Well, this is it. Work is standing on my doorstep and I don't really have a choice…I have to answer the door. Back in July, 13 weeks seemed like a lifetime. Not working for three whole months was a dream and I felt like that time would last forever. Now that I'm at the other end of those three months, it was actually more like the blink of an eye.
I can't even believe it. I can't believe that this is a “normal” weekend. I can't believe that I have to get up on Monday morning, leave my baby and go to work. It's so hard to wrap my head around it that I can barely even think about the logistics of actually getting out of the house. This week has been filled with tears. In fact, they are clouding my vision as I write this. They crop up when they are least welcome and at the most random times. I'm just so sad for the end of this time and for the changes to come.
I really don't think I would want to be a long-term stay-at-home mom but, like I keep saying to Phil, just a year would be nice.
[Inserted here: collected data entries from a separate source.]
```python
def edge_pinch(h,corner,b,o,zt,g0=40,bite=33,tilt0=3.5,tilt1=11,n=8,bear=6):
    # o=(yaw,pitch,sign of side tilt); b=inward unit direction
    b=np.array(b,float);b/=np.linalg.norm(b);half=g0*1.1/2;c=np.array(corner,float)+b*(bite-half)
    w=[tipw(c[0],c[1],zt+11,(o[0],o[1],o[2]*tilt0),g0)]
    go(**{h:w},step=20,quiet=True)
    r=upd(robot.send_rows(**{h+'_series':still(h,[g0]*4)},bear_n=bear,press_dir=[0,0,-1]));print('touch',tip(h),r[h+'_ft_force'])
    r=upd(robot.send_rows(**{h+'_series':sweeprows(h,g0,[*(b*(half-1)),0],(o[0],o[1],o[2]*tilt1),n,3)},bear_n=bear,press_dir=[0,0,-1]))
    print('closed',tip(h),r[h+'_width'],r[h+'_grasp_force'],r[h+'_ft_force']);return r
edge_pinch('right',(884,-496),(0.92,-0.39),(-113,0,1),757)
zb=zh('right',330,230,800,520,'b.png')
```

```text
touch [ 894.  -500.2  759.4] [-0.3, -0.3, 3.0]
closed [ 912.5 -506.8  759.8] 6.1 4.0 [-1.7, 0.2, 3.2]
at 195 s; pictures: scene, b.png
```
Annabelle is still so tiny. I have been her primary caregiver for 11 weeks and I'm just about all she knows. She still needs her mom. The thought of only getting a few hours a day with her is heart wrenching. I can barely stand the thought that her entire world is about to change and she has no idea. There will not ever be another time where I will be able to spend that much focused time and undivided attention on my precious girl. These 11 weeks with her were so precious and oh so fleeting. I feel like they just slipped through my fingers even though I know that I enjoyed them to their fullest.
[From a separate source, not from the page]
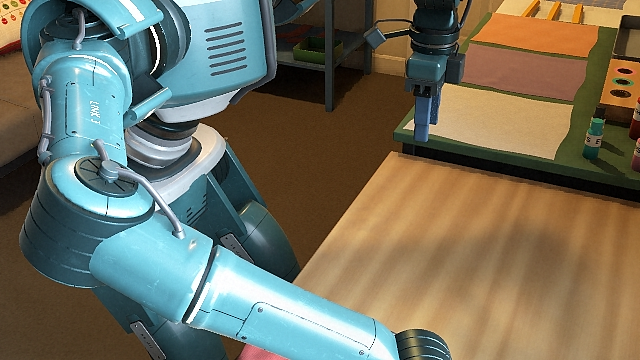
Before my maternity leave began, I was busy thinking of all of the things I could do during my time away from work. I pictured myself organizing closets and doing projects and visiting with friends. When I was cleaning up my computer desktop a few weeks ago, I even came across a “maternity leave to-do list” that included things such as, make a mirror for the hallway, create shelving for the master bathroom, frame and hang large photos and so on. All I could do was laugh and hit 'delete'. Looking back, I can say that I don't regret for one second how I spent my time. There was a lot of snuggling, cuddling, rocking, singing and generally hanging out. There was not a lot of cleaning, cooking, primping, working, etc.
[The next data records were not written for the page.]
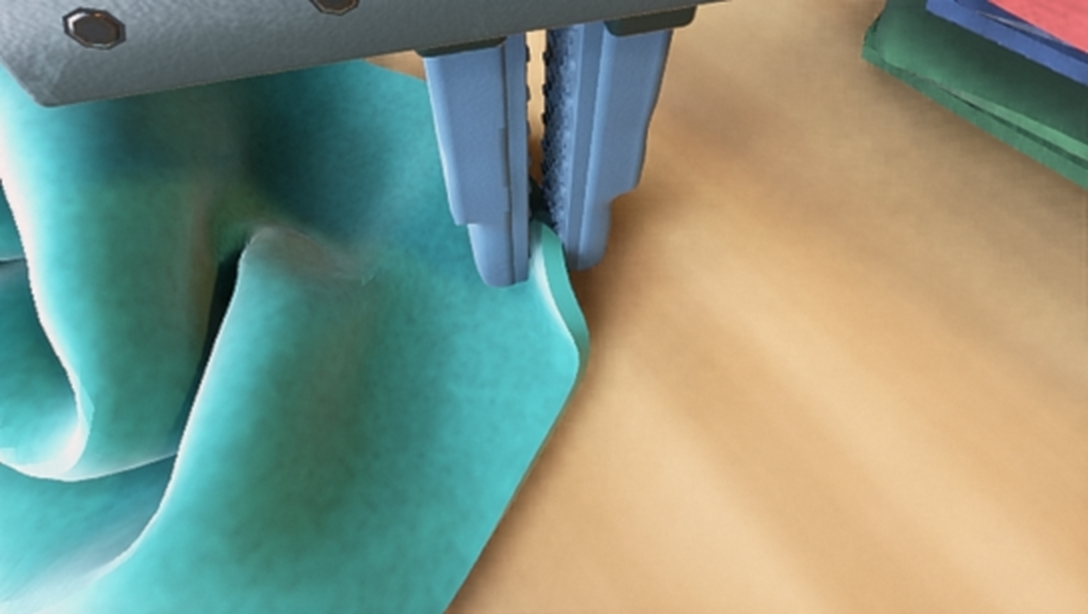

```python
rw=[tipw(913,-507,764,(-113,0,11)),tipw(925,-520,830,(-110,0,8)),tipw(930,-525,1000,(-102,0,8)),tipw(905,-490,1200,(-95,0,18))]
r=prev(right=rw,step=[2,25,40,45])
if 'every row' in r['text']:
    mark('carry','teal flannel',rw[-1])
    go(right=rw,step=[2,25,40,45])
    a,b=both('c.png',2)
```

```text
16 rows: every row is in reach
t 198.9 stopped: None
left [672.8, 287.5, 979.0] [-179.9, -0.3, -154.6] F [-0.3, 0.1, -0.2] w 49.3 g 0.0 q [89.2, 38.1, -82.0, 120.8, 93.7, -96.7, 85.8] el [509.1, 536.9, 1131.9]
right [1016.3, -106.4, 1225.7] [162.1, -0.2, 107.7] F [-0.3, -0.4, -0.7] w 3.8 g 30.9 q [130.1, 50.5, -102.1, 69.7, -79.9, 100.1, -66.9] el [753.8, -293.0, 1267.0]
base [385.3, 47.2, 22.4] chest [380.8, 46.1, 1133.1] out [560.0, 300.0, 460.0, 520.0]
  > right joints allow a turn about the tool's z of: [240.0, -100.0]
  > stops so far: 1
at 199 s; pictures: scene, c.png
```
If I could give a few pieces of advice to any woman who is preparing to have a child anytime soon or even further in the future, here is what I would say:
Snuggle. Take as much time as you possibly can to snuggle with your new baby. They are little for such a short time and there is nothing like newborn snuggles. Nap together, rock together, sing together, and just be together.
Chores can wait. They will still be there in a few months. If you're going to break your snuggle and actually put Jr. down, do it so that you can shower or take a nap or take a few minutes for yourself. Don't do it so that you can vacuum, fold laundry, do dishes, or clean the bathroom. Get your significant other to chip in and help with those things so you can soak up that sweet sweet baby smell.
Set goals. But don't shoot for the stars. Keep your sights reasonable but make sure you have something that you are striving to accomplish each day. For me it was to take a shower and make one trip out of the house. This did a couple of things. The first was that I maintained some level of feeling like a human being when I otherwise was not. It's amazing what a good shower can do. The second was that it gave me confidence in doing things out of the house with baby in tow.
Reach out. I connected with several of my old friends who are moms, both new and seasoned, and I leaned on them for support when things were just plain hard. They were awesome and it made all the difference.
Research, but not too much. Go ahead and read books, skim through Baby Center groups, Google, and so on. I did and I still do. However, you are mom and you know best. Follow your little one's lead and your instincts and everything will be fine. If you get too hung up on how it's supposed to be, you'll miss how it is.
Breathe. There are times when things are going to be so hard that everything feels impossible. You will look at your husband and likely say something along the lines of, “what have we done?” This does not make you a bad mom. This makes you human. As ready as you were for your tiny human to make his or her debut, you weren't ready at all. No one and nothing can prepare you for how much your life will change when you bring that little baby burrito home. But just when you start to wonder if it ever gets easier, it does.